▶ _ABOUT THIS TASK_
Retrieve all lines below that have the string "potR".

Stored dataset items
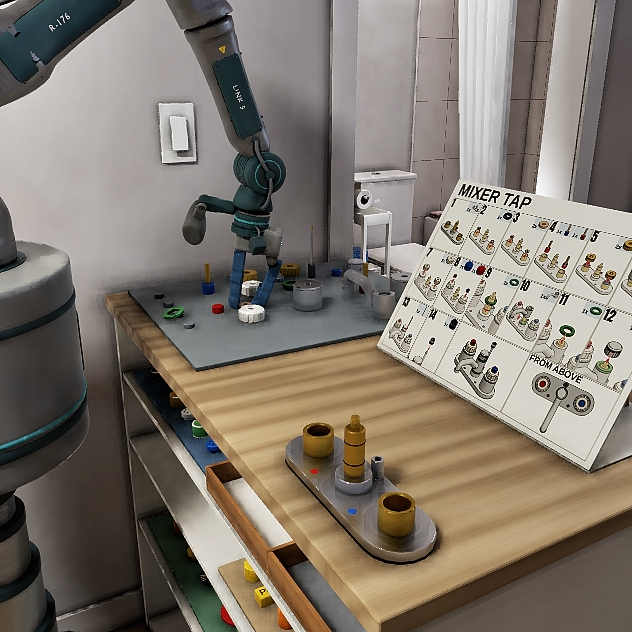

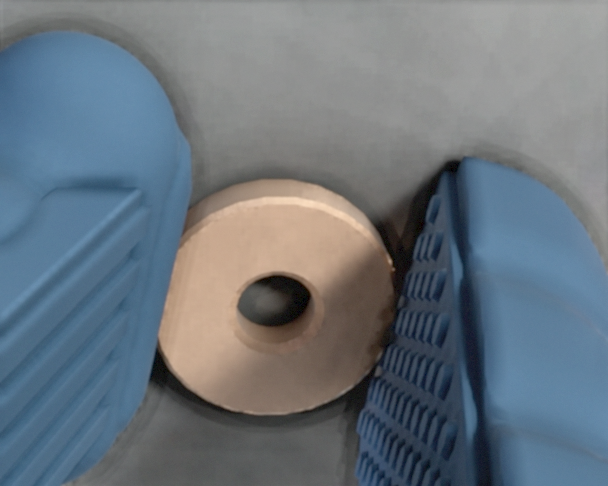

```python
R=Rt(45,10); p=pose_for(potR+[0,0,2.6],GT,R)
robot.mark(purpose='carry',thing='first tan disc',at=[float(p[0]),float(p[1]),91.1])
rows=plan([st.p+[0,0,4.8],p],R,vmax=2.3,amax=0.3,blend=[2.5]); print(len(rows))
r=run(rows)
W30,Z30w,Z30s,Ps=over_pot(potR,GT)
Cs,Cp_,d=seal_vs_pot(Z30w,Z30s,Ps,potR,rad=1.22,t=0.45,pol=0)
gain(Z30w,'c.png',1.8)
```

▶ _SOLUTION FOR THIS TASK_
R=Rt(45,10); p=pose_for(potR+[0,0,2.6],GT,R)
W30,Z30w,Z30s,Ps=over_pot(potR,GT)
Cs,Cp_,d=seal_vs_pot(Z30w,Z30s,Ps,potR,rad=1.22,t=0.45,pol=0)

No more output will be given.